Growing Basil from Seed in Containers or Pots
If you like creating pesto sauce, then you know you need basil. As one of the ingredients, it is an herb perfect for growing in warm weather. Growing basil requires planting its seeds or transplants right after the winter’s end. That is when the soil is warm, and you can harvest more abundantly in just a matter of weeks.
1. Types of Basil
Basil is an annual herb. It has a Latin name called Ocimum basilicum. Although seasons besides winter are the best times to grow basil plants, there are some exceptions. Growing basil indoors during winter works wonders too. This is for those who wish to have more of them all year round.
Sweet basil is one common type of this herb. There are other types, and they all grow best in summer. They include:
- Purple basil, which is not as sweet as the regular, common one.
- Lemon basil, which of course tastes more like lemon.
- Thai basil, which has a licorice-like flavor.
- Cinnamon basil, which has purple flowers too and tastes rather spicy.

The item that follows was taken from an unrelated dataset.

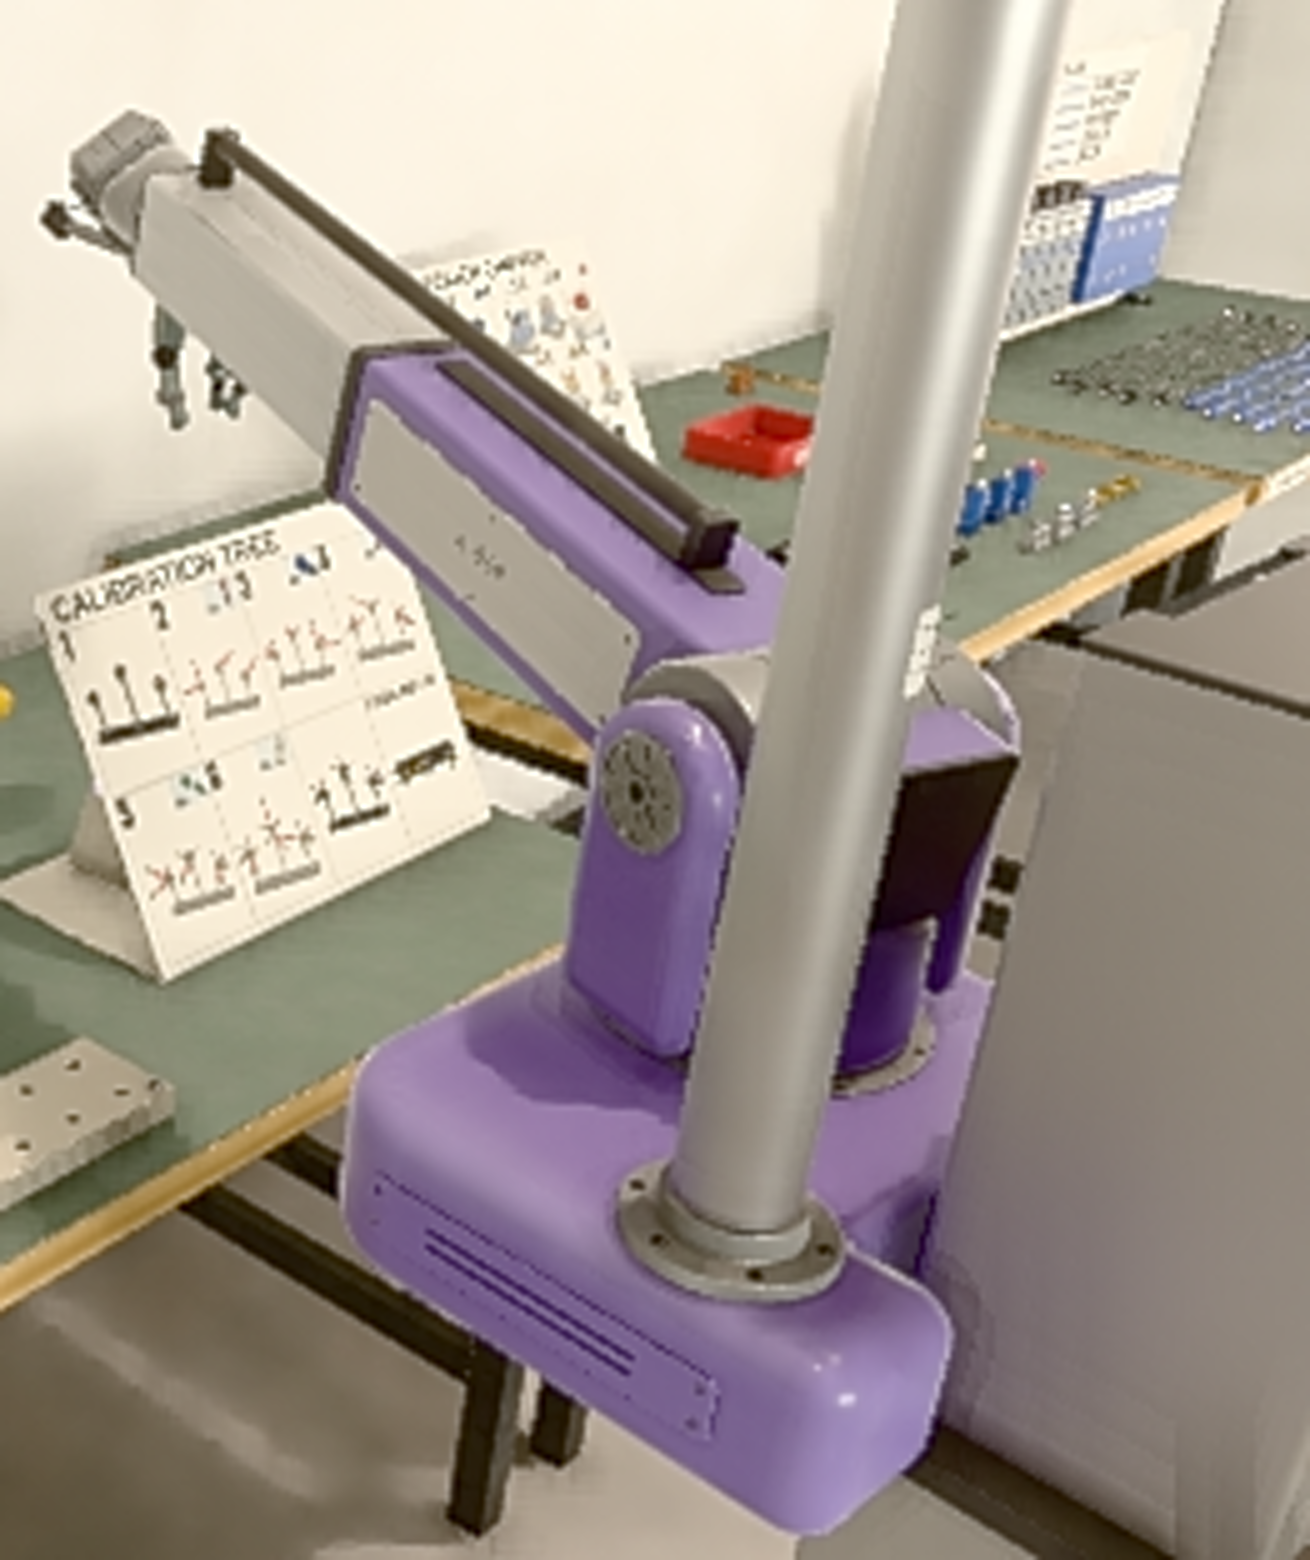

When it comes to dealing with basil plants, there are some ways to grow them properly. If you consider making your pesto sauce, you can start with several plants.
2. Harvesting basil
To make harvesting basil successful, pay attention to the growing conditions first. From the time to the order of the plants, here are the tips:
- Growing basil helps if the temperature is between 50 F (at night) to above 70 F (during the day).
- A sunny, sheltered spot works wonders as the location. Make sure that spot is away from chilly winds and extreme temperature changes.
- Basil plants need up to eight hours of natural sunlight a day to grow.
- The soil has to drain well but also keeps moist enough to hydrate the basil properly.
- It takes two to three months to make harvesting basil
- The size of basil plants is Some are between 18 – 24 inches tall and 12 inches wide in diameter. Of course, there are also the baby versions of basil. They fit well in the containers.
- When growing basil, do not forget to place each of them slightly further away from each other. The much-needed space is between 10 – 12 inches. That will keep them from overshadowing each other as they grow.
3. Growing Basil from Seeds
Growing basil from seeds is easier. You can start preparing the seeds indoor in a month before the last frost. The seeds have to be in a room with 70 F temperature. Once they are ready, you can start doing these:
- Dig the soil and work in organic materials. Remove every weed and turn the soil moist.
- Scatter the seeds before covering them with a ¼ inches of soil.
- Water them well.
- When the seeds start forming some basil leaves, thin them out about one on every square foot.
4. Growing Basil in Containers or Pots
The great thing about basil plants is how easy it is to tuck them in containers or pots. For example, you can tuck purple basil into a mixed flower pot. Not only they look nice, but the colors are also so inviting and look edible.
So, growing basil in pots or other containers require these steps:
- Use a premium quality potting soil.
- Feed the basil plant with fertilizer at least once a month.
- Never let the pot sit in the water.
- Pinch off the basil leaves when you want them to harvest some more. The pinching is the best trigger for them.
5. The Basil Plant Care
There are six (6) things that you need to pay attention to when it comes to the basil plant care. Here are the tips:
- When planting basil, mix it with some organic water about one foot deep. This will hold the moisture but still improving the drainage. It is all in balance.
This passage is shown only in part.